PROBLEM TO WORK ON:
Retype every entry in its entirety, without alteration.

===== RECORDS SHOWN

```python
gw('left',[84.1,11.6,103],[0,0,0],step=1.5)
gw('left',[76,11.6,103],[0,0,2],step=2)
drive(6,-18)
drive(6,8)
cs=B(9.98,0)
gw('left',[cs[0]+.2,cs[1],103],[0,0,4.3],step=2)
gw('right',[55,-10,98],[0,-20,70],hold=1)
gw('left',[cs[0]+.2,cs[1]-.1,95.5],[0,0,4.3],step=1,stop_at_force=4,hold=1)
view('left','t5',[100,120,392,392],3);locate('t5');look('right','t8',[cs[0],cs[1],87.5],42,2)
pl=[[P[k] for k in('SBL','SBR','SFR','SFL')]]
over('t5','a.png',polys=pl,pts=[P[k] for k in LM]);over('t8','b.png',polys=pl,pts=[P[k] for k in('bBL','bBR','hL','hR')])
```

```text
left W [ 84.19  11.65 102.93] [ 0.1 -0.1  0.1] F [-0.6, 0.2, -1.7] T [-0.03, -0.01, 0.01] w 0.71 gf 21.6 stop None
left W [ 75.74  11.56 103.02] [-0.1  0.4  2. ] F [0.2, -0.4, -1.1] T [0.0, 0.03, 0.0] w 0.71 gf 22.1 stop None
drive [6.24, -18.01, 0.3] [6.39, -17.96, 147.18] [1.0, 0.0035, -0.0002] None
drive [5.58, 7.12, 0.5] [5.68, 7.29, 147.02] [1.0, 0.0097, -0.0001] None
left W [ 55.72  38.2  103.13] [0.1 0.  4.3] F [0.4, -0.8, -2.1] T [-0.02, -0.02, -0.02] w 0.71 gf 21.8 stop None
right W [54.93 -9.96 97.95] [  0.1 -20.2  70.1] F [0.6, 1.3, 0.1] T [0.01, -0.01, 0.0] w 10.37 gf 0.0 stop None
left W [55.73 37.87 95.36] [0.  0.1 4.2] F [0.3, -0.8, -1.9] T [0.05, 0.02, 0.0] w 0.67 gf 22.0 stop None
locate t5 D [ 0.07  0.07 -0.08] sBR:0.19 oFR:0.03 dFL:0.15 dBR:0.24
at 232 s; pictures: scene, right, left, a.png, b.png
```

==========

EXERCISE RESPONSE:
```python
gw('left',[84.1,11.6,103],[0,0,0],step=1.5)
gw('left',[76,11.6,103],[0,0,2],step=2)
drive(6,-18)
drive(6,8)
cs=B(9.98,0)
gw('left',[cs[0]+.2,cs[1],103],[0,0,4.3],step=2)
gw('right',[55,-10,98],[0,-20,70],hold=1)
gw('left',[cs[0]+.2,cs[1]-.1,95.5],[0,0,4.3],step=1,stop_at_force=4,hold=1)
view('left','t5',[100,120,392,392],3);locate('t5');look('right','t8',[cs[0],cs[1],87.5],42,2)
pl=[[P[k] for k in('SBL','SBR','SFR','SFL')]]
over('t5','a.png',polys=pl,pts=[P[k] for k in LM]);over('t8','b.png',polys=pl,pts=[P[k] for k in('bBL','bBR','hL','hR')])
```

```text
left W [ 84.19  11.65 102.93] [ 0.1 -0.1  0.1] F [-0.6, 0.2, -1.7] T [-0.03, -0.01, 0.01] w 0.71 gf 21.6 stop None
left W [ 75.74  11.56 103.02] [-0.1  0.4  2. ] F [0.2, -0.4, -1.1] T [0.0, 0.03, 0.0] w 0.71 gf 22.1 stop None
drive [6.24, -18.01, 0.3] [6.39, -17.96, 147.18] [1.0, 0.0035, -0.0002] None
drive [5.58, 7.12, 0.5] [5.68, 7.29, 147.02] [1.0, 0.0097, -0.0001] None
left W [ 55.72  38.2  103.13] [0.1 0.  4.3] F [0.4, -0.8, -2.1] T [-0.02, -0.02, -0.02] w 0.71 gf 21.8 stop None
right W [54.93 -9.96 97.95] [  0.1 -20.2  70.1] F [0.6, 1.3, 0.1] T [0.01, -0.01, 0.0] w 10.37 gf 0.0 stop None
left W [55.73 37.87 95.36] [0.  0.1 4.2] F [0.3, -0.8, -1.9] T [0.05, 0.02, 0.0] w 0.67 gf 22.0 stop None
locate t5 D [ 0.07  0.07 -0.08] sBR:0.19 oFR:0.03 dFL:0.15 dBR:0.24
at 232 s; pictures: scene, right, left, a.png, b.png
```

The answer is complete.